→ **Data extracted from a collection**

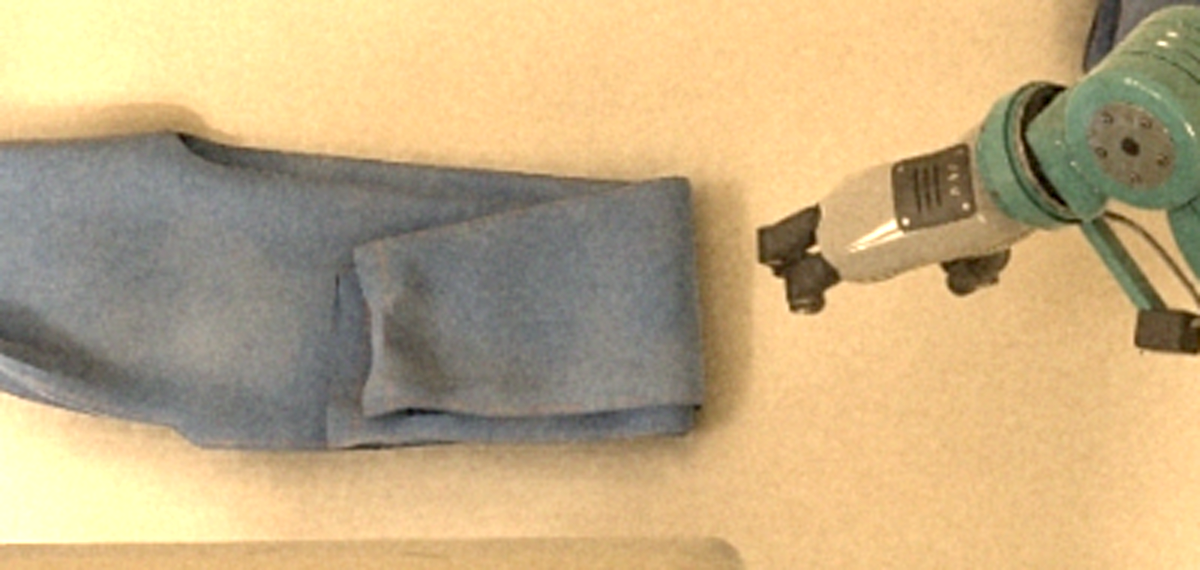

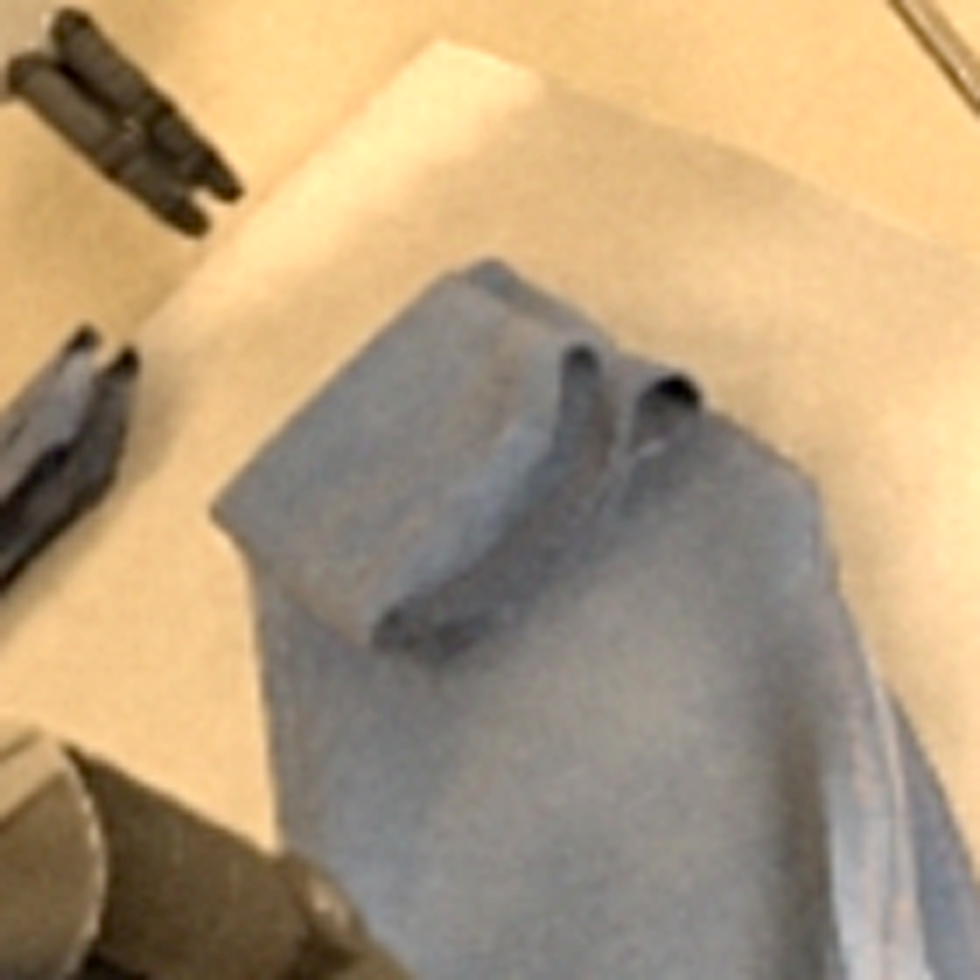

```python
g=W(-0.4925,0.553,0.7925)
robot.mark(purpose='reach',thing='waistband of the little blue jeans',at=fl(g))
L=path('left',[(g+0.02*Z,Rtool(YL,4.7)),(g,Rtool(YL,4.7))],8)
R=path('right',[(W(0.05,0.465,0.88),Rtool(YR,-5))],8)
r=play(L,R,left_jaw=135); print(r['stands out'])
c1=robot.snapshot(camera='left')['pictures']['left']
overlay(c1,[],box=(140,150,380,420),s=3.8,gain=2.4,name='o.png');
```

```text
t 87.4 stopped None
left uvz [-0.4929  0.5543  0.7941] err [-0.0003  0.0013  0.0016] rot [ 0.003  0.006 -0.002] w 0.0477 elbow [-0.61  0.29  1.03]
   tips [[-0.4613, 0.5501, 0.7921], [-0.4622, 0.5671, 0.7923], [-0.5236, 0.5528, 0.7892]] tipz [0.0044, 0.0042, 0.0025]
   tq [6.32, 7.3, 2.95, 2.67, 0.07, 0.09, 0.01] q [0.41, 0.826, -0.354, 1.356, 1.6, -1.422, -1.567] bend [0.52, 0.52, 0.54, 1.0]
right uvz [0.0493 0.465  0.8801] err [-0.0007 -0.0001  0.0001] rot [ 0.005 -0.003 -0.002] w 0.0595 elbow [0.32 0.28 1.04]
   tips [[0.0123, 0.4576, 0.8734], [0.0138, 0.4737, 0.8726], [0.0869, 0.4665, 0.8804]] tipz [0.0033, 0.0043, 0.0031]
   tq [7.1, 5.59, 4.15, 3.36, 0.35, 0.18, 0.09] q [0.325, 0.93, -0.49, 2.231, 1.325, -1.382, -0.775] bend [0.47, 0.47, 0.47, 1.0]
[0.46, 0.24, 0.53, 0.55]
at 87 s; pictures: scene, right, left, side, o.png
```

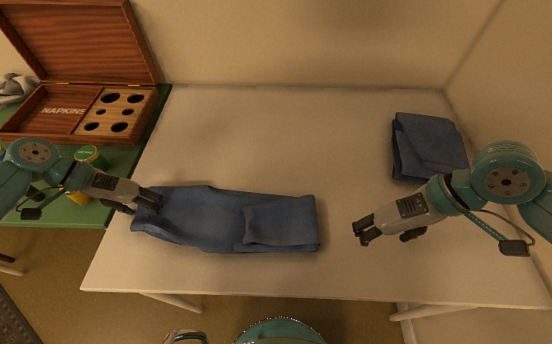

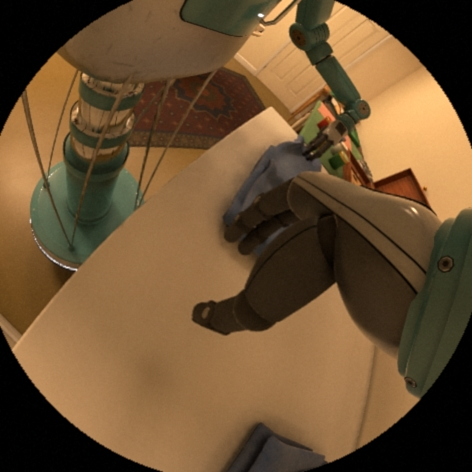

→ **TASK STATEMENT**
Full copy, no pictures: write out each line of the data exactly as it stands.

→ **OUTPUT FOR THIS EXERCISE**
```python
g=W(-0.4925,0.553,0.7925)
robot.mark(purpose='reach',thing='waistband of the little blue jeans',at=fl(g))
L=path('left',[(g+0.02*Z,Rtool(YL,4.7)),(g,Rtool(YL,4.7))],8)
R=path('right',[(W(0.05,0.465,0.88),Rtool(YR,-5))],8)
r=play(L,R,left_jaw=135); print(r['stands out'])
c1=robot.snapshot(camera='left')['pictures']['left']
overlay(c1,[],box=(140,150,380,420),s=3.8,gain=2.4,name='o.png');
```

```text
t 87.4 stopped None
left uvz [-0.4929  0.5543  0.7941] err [-0.0003  0.0013  0.0016] rot [ 0.003  0.006 -0.002] w 0.0477 elbow [-0.61  0.29  1.03]
   tips [[-0.4613, 0.5501, 0.7921], [-0.4622, 0.5671, 0.7923], [-0.5236, 0.5528, 0.7892]] tipz [0.0044, 0.0042, 0.0025]
   tq [6.32, 7.3, 2.95, 2.67, 0.07, 0.09, 0.01] q [0.41, 0.826, -0.354, 1.356, 1.6, -1.422, -1.567] bend [0.52, 0.52, 0.54, 1.0]
right uvz [0.0493 0.465  0.8801] err [-0.0007 -0.0001  0.0001] rot [ 0.005 -0.003 -0.002] w 0.0595 elbow [0.32 0.28 1.04]
   tips [[0.0123, 0.4576, 0.8734], [0.0138, 0.4737, 0.8726], [0.0869, 0.4665, 0.8804]] tipz [0.0033, 0.0043, 0.0031]
   tq [7.1, 5.59, 4.15, 3.36, 0.35, 0.18, 0.09] q [0.325, 0.93, -0.49, 2.231, 1.325, -1.382, -0.775] bend [0.47, 0.47, 0.47, 1.0]
[0.46, 0.24, 0.53, 0.55]
at 87 s; pictures: scene, right, left, side, o.png
```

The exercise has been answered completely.